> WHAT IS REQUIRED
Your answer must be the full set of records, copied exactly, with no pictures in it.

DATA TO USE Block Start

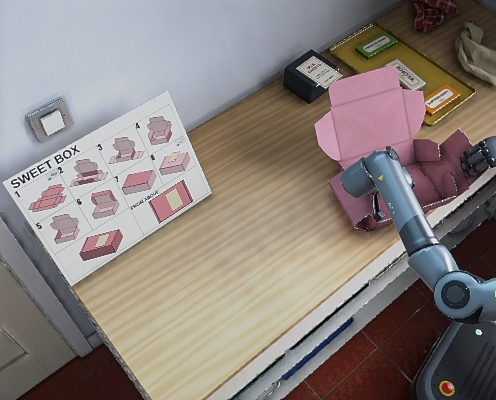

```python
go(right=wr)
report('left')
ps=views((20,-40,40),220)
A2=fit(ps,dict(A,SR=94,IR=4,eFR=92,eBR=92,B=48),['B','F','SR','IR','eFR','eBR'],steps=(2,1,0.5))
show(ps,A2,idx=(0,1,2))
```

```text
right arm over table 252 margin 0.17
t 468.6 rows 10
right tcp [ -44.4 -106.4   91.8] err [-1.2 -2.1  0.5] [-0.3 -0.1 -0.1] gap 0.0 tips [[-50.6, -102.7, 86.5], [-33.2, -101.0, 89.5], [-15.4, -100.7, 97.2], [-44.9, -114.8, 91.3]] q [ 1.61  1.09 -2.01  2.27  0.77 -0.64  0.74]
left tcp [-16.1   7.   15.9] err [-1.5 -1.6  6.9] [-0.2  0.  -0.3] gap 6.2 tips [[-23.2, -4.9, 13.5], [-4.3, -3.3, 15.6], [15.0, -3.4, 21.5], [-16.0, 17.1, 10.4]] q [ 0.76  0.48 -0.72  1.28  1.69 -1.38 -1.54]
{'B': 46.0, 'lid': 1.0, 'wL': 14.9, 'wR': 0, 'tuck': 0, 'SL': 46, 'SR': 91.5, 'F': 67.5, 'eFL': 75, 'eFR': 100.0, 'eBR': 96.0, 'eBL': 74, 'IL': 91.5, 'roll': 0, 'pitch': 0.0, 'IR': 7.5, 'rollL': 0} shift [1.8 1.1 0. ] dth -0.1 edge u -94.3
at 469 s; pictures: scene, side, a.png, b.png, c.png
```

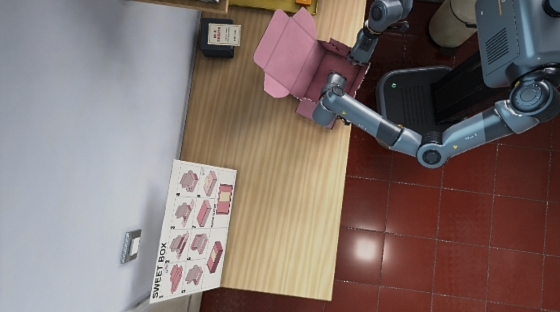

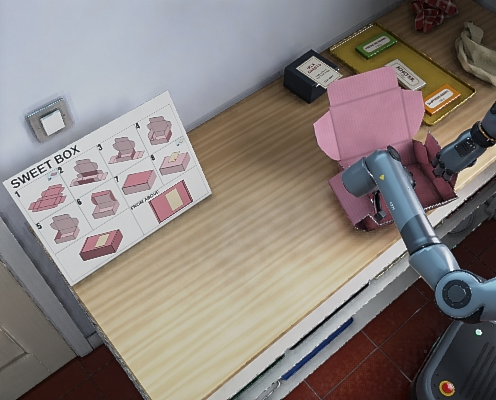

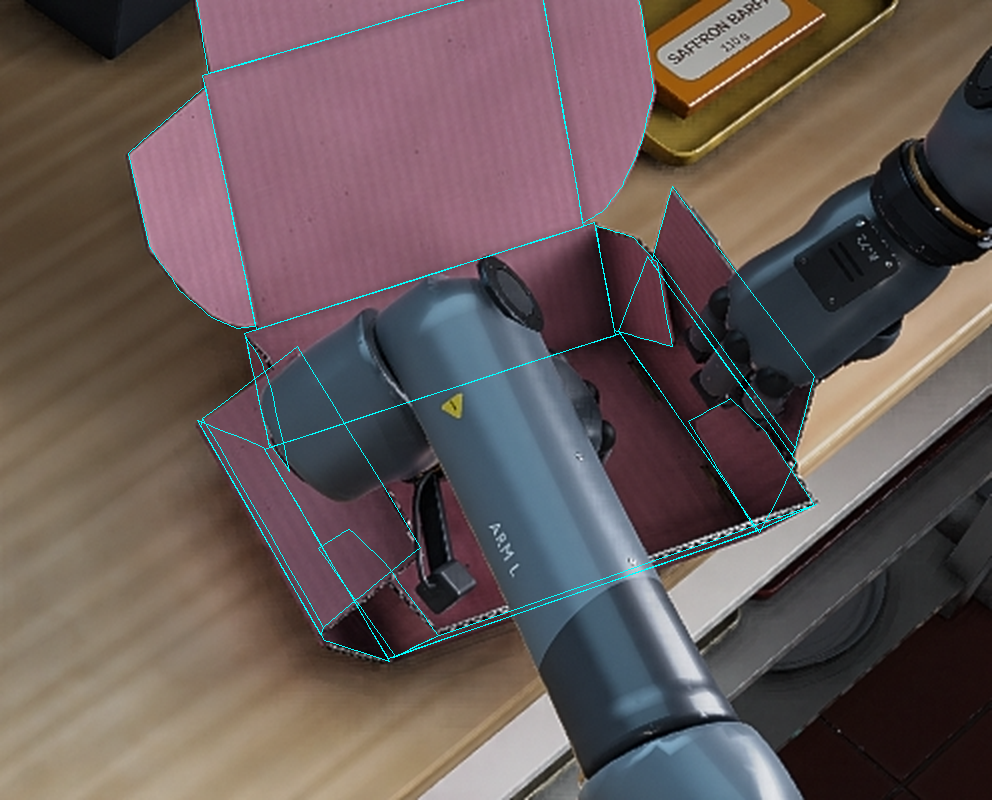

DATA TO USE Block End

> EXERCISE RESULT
```python
go(right=wr)
report('left')
ps=views((20,-40,40),220)
A2=fit(ps,dict(A,SR=94,IR=4,eFR=92,eBR=92,B=48),['B','F','SR','IR','eFR','eBR'],steps=(2,1,0.5))
show(ps,A2,idx=(0,1,2))
```

```text
right arm over table 252 margin 0.17
t 468.6 rows 10
right tcp [ -44.4 -106.4   91.8] err [-1.2 -2.1  0.5] [-0.3 -0.1 -0.1] gap 0.0 tips [[-50.6, -102.7, 86.5], [-33.2, -101.0, 89.5], [-15.4, -100.7, 97.2], [-44.9, -114.8, 91.3]] q [ 1.61  1.09 -2.01  2.27  0.77 -0.64  0.74]
left tcp [-16.1   7.   15.9] err [-1.5 -1.6  6.9] [-0.2  0.  -0.3] gap 6.2 tips [[-23.2, -4.9, 13.5], [-4.3, -3.3, 15.6], [15.0, -3.4, 21.5], [-16.0, 17.1, 10.4]] q [ 0.76  0.48 -0.72  1.28  1.69 -1.38 -1.54]
{'B': 46.0, 'lid': 1.0, 'wL': 14.9, 'wR': 0, 'tuck': 0, 'SL': 46, 'SR': 91.5, 'F': 67.5, 'eFL': 75, 'eFR': 100.0, 'eBR': 96.0, 'eBL': 74, 'IL': 91.5, 'roll': 0, 'pitch': 0.0, 'IR': 7.5, 'rollL': 0} shift [1.8 1.1 0. ] dth -0.1 edge u -94.3
at 469 s; pictures: scene, side, a.png, b.png, c.png
```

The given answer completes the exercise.